The initial CDC data on this year's vaccine are also in. The shot is expected to protect 48 percent of those who got one from getting the flu, which makes it about as effective as the prior year's formula. As a result of the viral strains varying and adapting by the season, different vaccines are produced based on health experts' best guesses every year.

"Every year presents a challenge because influenza is so sophisticated with its genetic shifting and drifting, and how the viruses sort of swap their DNA," said Lopez. "Due to it so constantly changing, it makes it difficult to create vaccines with a high level of efficacy."

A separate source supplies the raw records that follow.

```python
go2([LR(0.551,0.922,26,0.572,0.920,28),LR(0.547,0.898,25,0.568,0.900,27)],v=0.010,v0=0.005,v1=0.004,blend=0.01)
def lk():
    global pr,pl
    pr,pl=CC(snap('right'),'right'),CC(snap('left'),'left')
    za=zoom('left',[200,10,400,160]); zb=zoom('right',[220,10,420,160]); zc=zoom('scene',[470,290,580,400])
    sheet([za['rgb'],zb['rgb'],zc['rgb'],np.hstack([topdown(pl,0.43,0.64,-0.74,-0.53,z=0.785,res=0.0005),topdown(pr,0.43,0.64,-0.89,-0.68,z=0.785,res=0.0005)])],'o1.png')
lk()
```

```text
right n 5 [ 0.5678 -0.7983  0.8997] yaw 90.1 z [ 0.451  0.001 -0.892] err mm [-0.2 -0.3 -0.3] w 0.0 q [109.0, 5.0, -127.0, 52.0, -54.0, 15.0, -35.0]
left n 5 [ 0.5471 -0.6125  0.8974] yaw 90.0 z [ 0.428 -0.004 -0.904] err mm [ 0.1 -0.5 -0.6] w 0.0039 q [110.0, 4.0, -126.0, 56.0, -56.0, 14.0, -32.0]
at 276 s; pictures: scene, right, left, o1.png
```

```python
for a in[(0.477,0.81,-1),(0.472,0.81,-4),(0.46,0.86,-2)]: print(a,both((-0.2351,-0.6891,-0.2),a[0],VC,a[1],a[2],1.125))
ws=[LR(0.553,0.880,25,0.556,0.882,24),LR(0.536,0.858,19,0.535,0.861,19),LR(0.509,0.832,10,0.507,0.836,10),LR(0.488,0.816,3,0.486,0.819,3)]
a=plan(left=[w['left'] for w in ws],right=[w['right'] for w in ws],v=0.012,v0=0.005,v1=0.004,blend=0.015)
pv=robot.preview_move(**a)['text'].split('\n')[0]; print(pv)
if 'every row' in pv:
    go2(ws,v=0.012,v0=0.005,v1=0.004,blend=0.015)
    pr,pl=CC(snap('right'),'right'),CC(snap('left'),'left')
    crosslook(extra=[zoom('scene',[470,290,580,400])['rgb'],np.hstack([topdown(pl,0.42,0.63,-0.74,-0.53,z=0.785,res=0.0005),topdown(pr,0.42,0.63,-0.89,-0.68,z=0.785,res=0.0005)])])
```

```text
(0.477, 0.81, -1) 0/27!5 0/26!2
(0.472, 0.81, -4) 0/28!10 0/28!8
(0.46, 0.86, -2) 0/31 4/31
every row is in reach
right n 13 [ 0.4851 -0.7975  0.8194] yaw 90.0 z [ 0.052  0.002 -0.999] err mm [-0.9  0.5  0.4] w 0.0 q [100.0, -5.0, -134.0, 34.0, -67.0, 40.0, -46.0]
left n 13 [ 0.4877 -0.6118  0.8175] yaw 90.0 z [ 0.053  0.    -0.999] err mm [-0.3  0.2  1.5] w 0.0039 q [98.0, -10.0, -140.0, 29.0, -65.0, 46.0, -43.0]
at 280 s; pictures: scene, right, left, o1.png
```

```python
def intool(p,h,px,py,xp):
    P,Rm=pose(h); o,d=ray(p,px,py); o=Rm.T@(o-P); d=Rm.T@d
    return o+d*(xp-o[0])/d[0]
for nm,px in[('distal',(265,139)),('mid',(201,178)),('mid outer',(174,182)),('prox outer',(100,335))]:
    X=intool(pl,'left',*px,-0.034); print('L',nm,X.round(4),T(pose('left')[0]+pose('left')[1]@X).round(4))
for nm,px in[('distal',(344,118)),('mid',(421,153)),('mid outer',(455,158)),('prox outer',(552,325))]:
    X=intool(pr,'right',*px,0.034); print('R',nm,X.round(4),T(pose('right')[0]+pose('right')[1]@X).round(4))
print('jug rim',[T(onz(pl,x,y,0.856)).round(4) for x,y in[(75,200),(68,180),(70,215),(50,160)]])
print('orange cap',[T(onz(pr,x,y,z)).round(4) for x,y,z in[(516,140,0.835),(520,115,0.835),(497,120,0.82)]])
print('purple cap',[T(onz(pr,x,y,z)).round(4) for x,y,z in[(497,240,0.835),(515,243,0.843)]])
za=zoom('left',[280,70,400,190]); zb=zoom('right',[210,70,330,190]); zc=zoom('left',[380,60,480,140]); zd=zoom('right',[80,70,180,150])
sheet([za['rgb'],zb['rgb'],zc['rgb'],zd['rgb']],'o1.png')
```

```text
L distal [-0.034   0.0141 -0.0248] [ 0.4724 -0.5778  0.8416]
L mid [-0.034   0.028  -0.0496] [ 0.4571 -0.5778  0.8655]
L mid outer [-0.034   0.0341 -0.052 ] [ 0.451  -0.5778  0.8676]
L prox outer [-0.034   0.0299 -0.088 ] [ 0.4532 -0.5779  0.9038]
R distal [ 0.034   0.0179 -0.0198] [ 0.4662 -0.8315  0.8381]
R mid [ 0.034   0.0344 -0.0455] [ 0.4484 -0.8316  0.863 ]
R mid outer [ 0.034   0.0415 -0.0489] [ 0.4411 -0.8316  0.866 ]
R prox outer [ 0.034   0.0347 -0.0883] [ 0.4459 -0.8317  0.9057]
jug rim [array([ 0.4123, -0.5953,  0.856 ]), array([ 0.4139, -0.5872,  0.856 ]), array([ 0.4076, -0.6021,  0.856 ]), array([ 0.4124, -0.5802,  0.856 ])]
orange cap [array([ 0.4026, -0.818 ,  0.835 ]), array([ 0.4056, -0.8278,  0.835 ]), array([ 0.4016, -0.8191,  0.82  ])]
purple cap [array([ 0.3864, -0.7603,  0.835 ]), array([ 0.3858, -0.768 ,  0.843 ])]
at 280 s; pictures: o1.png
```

But now with almost 1,800 hospital visits, and counting, across Colorado from this year's bugs — not surprisingly the bulk occurring in the state's population cores — and only two-in-five Americans stating they got a flu shot as of early November, there's still time and reason to get vaccinated today. Precautions like covering coughs and sneezes with a tissue, proficient hand washing and staying home to rest when ill are beneficial in their own right, but science shows the best method for evading influenza during its up to 20-week sequence each year is an annual vaccine.

"The CDC is anticipating flu season to continue for at least another several weeks, and it's unknown if we've yet to hit the peak," said Lopez. "So if you've been thinking of getting a shot, now is not too late."